IEEE PULSE presents

Biomedical Signal and Image Processing, 2nd Edition

Book Reviews March/April 2014
Author: David Moratal

Kayvan Najarian and Robert Splinter, CRC Press, 2012. ISBN: 978-1-4398-7033-4 (Hardback). xxv + 385 pages, US$89.45.
It is difficult to find a book that covers both biomedical image processing and biomedical signal processing that also has good coverage of the physics of biomedical signal acquisition techniques and biomedical imaging. This book, which contains much information in the field of signal and image processing techniques (the first edition appeared in 2005), has perfectly achieved this goal.
The authors introduce concepts at a level appropriate for senior undergraduate- or graduate-level students. Additionally, the text has many homework and programming questions to review the explained concepts. The publisher also provides a Web site where more than 200 examples of signals, images, and exercises can be downloaded.
This book has 18 chapters distributed in three parts, which are listed as follows:

Part I: “Introduction to Digital Signal and Image Processing”

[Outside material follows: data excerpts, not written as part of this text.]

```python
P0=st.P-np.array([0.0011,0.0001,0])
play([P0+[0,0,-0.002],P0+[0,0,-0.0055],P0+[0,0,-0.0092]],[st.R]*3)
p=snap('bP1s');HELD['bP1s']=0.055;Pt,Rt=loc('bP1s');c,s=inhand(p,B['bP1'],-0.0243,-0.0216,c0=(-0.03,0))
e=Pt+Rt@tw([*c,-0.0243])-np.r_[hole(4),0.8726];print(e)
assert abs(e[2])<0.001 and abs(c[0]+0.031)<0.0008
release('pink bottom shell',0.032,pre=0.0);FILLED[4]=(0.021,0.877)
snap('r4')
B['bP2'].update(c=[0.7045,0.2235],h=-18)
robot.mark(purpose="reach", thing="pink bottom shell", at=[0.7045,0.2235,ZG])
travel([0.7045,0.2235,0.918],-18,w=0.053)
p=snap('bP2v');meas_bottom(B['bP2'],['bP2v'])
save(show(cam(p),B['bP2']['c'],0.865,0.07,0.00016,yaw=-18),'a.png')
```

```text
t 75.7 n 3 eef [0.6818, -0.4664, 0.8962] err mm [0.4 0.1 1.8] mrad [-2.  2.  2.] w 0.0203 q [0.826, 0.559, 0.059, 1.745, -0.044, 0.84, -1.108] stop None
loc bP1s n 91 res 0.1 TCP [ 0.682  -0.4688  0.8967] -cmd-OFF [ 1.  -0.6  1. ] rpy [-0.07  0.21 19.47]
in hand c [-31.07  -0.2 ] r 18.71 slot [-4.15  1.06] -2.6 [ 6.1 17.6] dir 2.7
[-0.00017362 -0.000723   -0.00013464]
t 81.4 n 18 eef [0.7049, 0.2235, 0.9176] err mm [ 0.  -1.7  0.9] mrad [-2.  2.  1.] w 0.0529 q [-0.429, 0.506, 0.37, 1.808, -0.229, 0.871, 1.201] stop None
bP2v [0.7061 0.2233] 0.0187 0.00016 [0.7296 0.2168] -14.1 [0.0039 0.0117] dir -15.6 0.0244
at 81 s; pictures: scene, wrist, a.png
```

This part of the book provides a detailed description of the main signal and image processing and pattern recognition techniques, as well as the main computational methods in other fields of study, such as information theory and stochastic processes.

  • Chapter 1, “Signals and Biomedical Signal Processing,” explains the main fundamental concepts of signal processing.
  • Chapter 2, “Fourier Transform,” defines and describes the applications of continuous and digital Fourier transforms.
  • Chapter 3, “Image Filtering, Enhancement, and Restoration,” discusses different techniques for filtering, enhancement, and restoration of images.
  • Chapter 4, “Edge Detection and Segmentation of Images,” deals with different techniques for edge detection and segmentation of digital images.
  • Chapter 5, “Wavelet Transform,” is dedicated to wavelet transforms and their use in signal and image processing applications.
  • Chapter 6, “Other Signal and Image Processing Methods,” deals with other advanced signal and image processing techniques, including the basic concepts of stochastic processes and information theory.
  • Chapter 7, “Clustering and Classification,” provides an introduction to pattern recognition methods, including classification and clustering techniques.

Part II: “Processing of Biomedical Signals”

This section of the book introduces the major one-dimensional biomedical signals, with its main focus on the physiology and diagnostic applications of the biomedical signals.

  • Chapter 8, “Electric Activities of the Cell,” presents a review of the electrical activities of the cell and is an introduction to the other chapters of this part of the book.
  • Chapter 9, “Electrocardiogram,” Chapter 10, “Electroencephalogram,” and Chapter 11, “Electromyogram,” are devoted to the analysis and processing of the main biomedical signals (electrocardiogram, electroencephalogram, and electromyogram, respectively).
  • Chapter 12, “Other Biomedical Signals,” discusses other biomedical signals including blood pressure, electrooculogram, and magnetoencephalogram.

Part III: “Processing of Biomedical Images”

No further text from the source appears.